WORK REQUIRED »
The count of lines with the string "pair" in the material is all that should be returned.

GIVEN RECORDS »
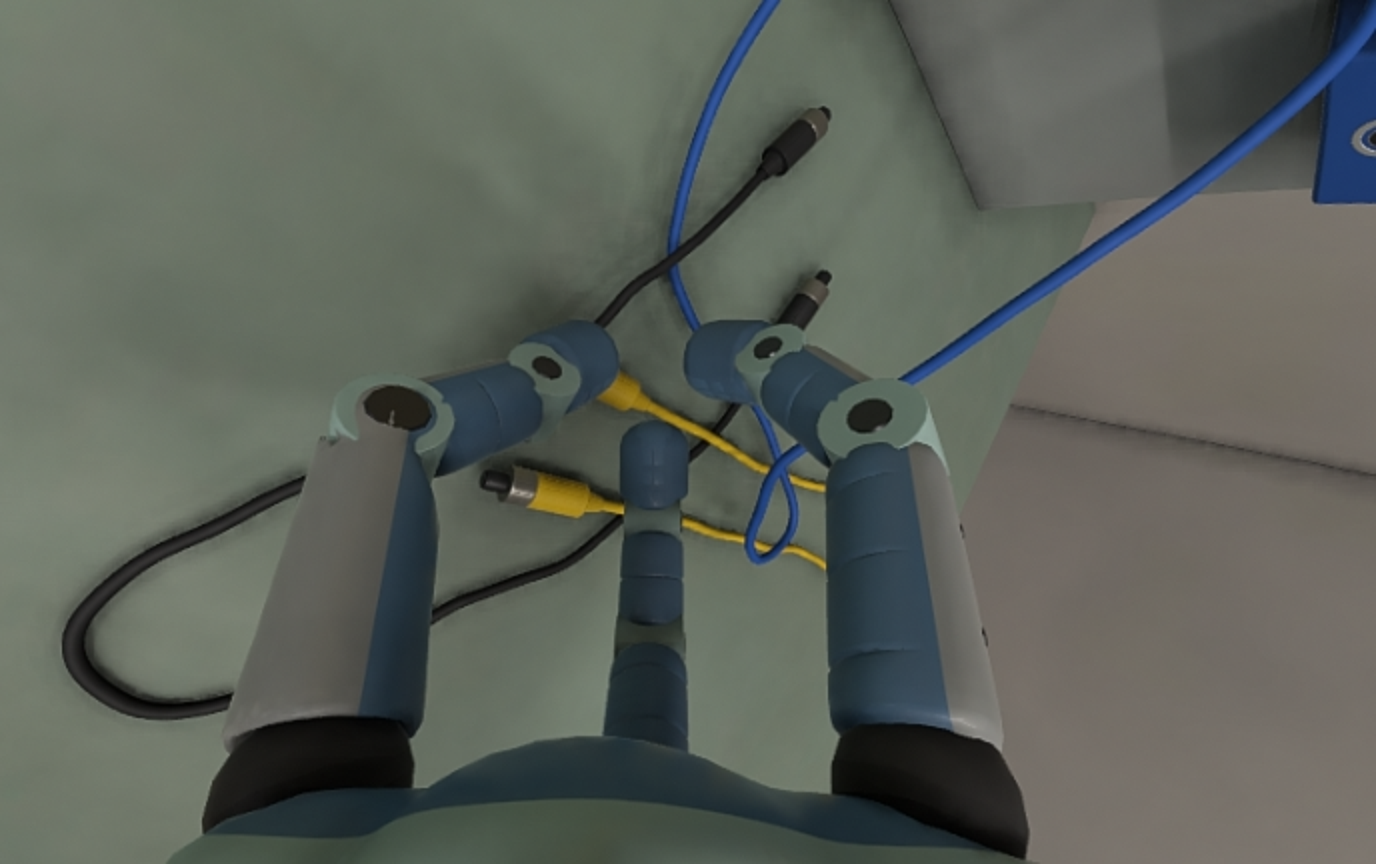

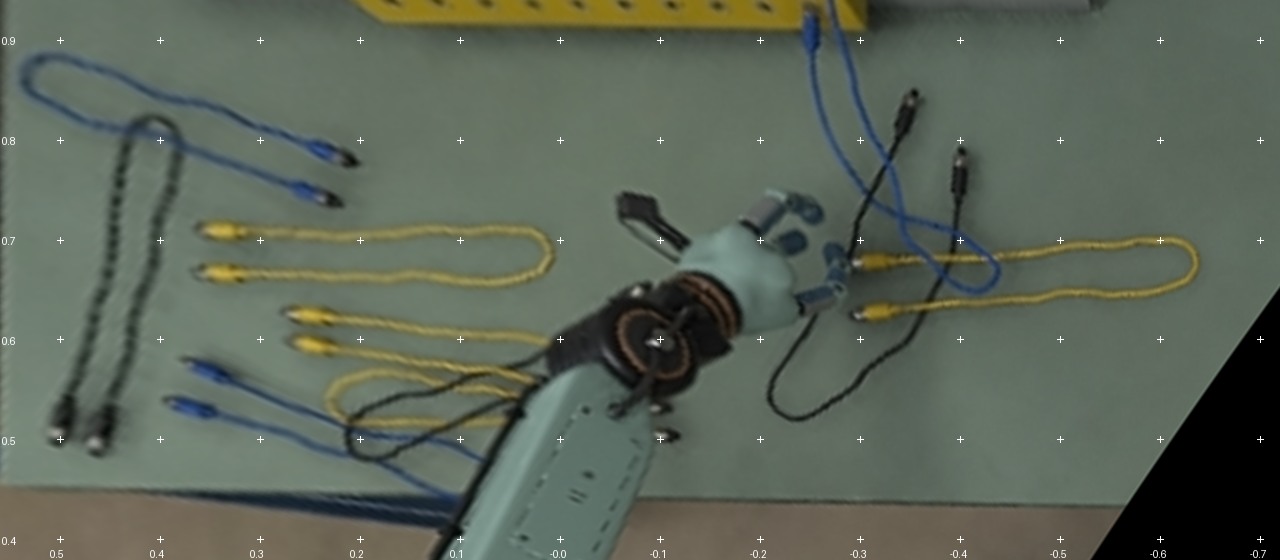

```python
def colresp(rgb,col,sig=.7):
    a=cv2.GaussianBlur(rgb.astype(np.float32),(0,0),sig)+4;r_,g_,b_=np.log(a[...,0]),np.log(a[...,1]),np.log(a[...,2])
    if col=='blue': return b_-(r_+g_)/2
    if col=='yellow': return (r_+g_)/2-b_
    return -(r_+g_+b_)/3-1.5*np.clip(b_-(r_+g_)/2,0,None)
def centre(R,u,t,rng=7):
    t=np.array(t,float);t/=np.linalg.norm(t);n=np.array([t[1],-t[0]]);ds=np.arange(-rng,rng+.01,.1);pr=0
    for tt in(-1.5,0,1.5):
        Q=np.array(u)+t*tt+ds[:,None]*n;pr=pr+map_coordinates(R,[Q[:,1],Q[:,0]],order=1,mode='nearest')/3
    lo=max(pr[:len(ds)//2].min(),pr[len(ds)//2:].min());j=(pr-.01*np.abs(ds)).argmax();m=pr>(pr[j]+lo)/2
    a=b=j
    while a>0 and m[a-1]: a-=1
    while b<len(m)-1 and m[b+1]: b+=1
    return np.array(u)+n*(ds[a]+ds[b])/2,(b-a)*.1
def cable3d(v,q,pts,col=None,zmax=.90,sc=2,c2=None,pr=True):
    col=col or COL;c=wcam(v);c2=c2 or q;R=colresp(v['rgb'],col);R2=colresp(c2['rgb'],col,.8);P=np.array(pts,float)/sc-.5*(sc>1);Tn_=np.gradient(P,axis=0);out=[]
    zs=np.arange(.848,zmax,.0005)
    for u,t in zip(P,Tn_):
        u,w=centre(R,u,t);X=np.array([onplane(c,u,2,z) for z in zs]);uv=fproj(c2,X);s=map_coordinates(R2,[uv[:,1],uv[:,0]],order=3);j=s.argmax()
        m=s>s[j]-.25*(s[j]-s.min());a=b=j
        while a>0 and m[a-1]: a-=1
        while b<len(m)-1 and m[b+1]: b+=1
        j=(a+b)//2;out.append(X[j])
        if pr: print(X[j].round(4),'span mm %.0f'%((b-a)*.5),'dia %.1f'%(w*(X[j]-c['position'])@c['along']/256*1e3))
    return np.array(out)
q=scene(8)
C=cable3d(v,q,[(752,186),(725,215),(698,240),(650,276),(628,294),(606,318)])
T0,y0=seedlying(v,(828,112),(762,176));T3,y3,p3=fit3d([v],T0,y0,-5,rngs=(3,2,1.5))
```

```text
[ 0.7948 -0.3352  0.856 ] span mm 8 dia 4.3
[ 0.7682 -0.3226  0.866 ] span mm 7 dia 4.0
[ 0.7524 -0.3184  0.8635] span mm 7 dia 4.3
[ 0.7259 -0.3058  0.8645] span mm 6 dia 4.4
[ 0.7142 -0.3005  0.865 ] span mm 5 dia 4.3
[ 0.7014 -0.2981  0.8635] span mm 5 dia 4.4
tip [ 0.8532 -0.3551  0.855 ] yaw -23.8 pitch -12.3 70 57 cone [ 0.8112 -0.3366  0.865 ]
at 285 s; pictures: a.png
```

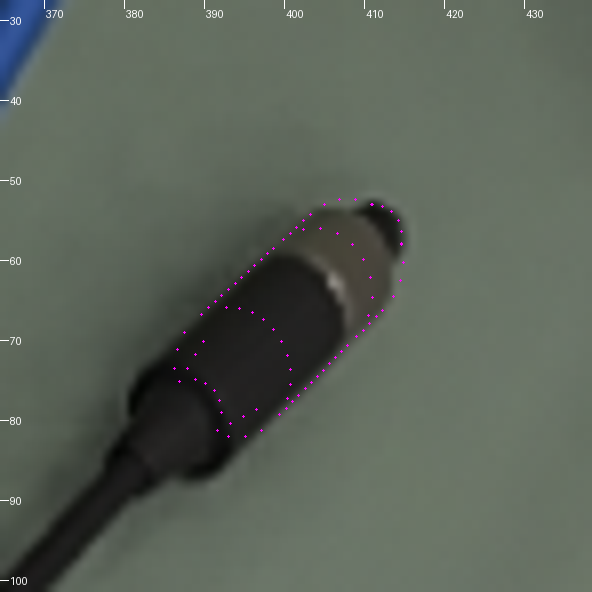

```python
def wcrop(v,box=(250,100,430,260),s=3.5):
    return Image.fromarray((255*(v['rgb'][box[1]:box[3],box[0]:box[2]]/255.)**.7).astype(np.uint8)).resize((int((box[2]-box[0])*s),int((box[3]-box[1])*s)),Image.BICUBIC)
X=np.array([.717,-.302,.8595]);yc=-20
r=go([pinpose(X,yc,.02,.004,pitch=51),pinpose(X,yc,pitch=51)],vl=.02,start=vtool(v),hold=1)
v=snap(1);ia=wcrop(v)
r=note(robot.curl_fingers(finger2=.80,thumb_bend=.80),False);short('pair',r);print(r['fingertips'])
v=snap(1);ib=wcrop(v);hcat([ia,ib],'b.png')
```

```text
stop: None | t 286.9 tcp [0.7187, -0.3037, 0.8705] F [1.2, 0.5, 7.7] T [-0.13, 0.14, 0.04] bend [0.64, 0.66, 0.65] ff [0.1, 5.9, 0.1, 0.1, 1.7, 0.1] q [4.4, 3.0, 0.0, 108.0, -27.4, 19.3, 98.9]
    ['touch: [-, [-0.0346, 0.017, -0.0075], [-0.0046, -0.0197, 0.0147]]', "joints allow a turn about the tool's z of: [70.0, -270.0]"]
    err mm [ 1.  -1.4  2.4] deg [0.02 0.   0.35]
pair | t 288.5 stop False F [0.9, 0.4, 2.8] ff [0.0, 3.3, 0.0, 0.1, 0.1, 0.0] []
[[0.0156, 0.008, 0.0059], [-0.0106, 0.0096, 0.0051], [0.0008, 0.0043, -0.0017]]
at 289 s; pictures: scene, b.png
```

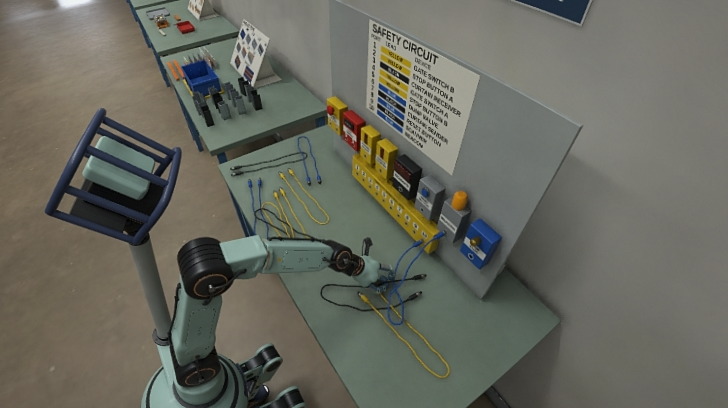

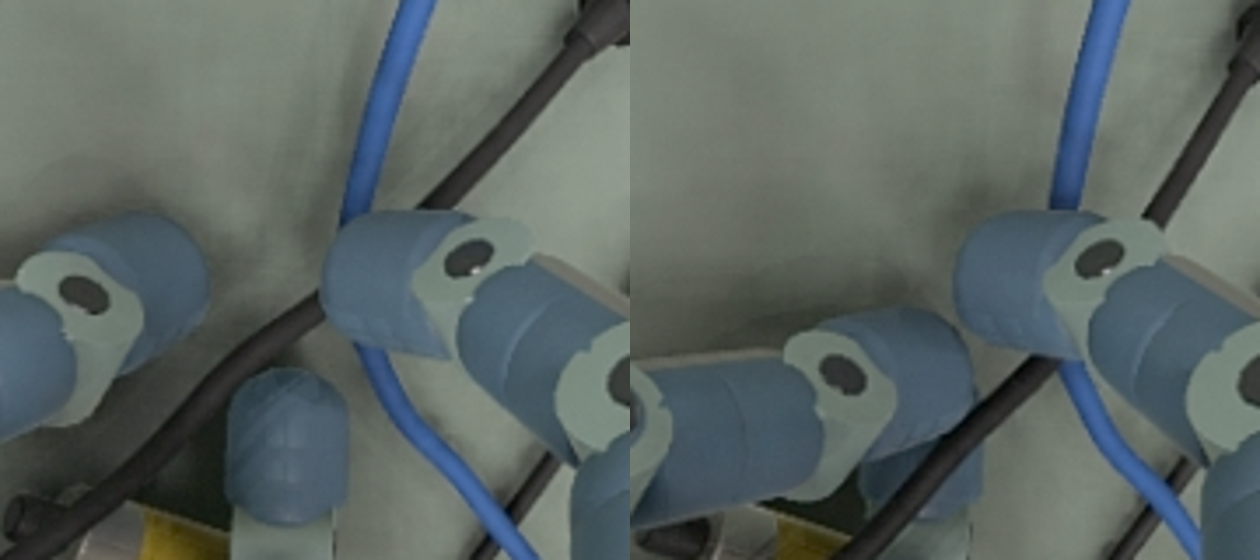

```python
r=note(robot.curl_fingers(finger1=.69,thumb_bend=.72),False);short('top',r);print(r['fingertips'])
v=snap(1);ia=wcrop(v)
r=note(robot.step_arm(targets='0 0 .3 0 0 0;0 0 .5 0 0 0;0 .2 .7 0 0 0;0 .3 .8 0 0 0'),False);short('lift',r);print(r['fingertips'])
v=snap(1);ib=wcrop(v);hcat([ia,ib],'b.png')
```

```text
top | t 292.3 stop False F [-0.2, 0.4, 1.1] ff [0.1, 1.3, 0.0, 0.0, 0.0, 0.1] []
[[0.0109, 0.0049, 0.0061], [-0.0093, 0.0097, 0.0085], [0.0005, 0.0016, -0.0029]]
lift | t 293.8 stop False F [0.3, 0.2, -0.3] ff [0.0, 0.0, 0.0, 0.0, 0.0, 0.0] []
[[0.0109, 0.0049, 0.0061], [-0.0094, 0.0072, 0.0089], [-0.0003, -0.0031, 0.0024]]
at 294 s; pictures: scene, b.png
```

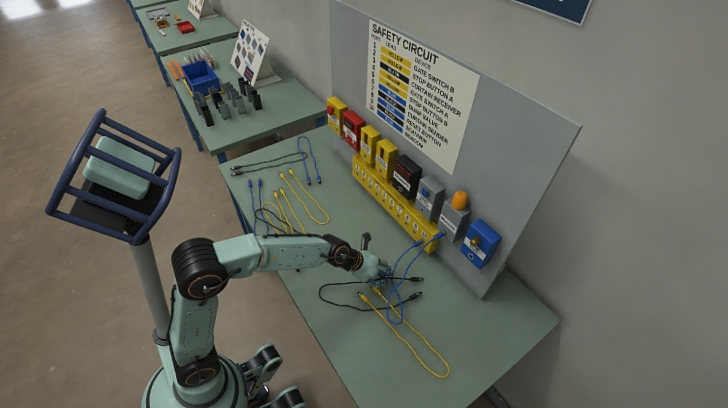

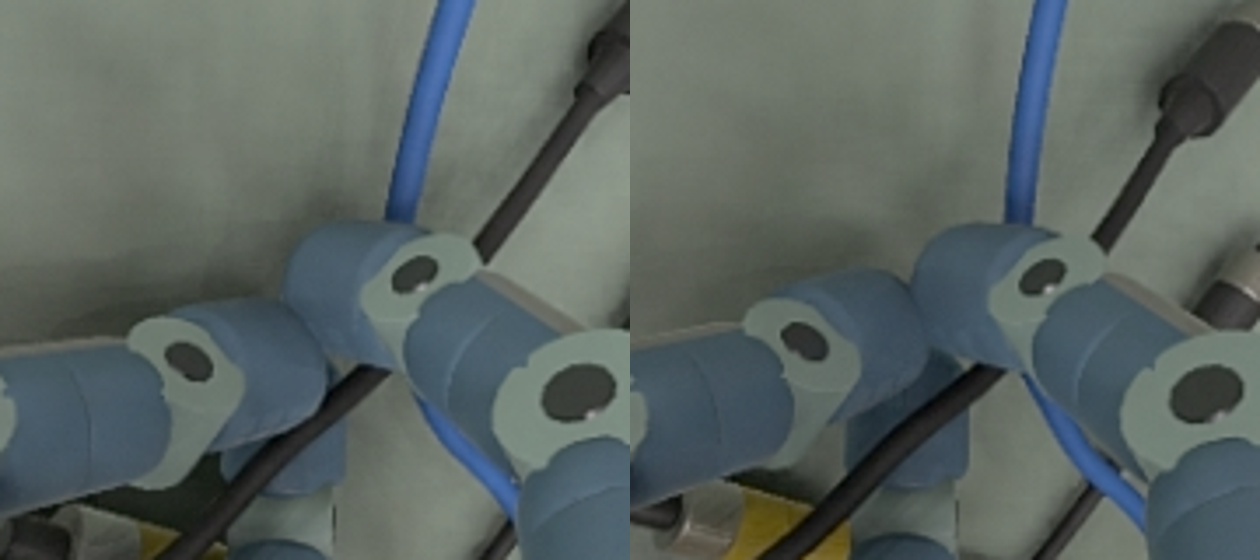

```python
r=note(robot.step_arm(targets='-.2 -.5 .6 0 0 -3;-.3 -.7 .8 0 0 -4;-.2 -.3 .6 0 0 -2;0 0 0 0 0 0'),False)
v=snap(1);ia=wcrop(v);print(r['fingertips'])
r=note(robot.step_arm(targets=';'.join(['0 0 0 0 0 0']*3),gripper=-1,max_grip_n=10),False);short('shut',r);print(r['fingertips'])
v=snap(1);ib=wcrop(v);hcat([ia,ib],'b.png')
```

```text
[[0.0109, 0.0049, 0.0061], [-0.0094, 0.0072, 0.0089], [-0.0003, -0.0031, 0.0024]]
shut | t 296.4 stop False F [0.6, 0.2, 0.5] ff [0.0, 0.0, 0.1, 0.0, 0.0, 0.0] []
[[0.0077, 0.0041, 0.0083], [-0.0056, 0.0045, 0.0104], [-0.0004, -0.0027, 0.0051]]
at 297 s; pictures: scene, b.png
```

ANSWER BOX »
2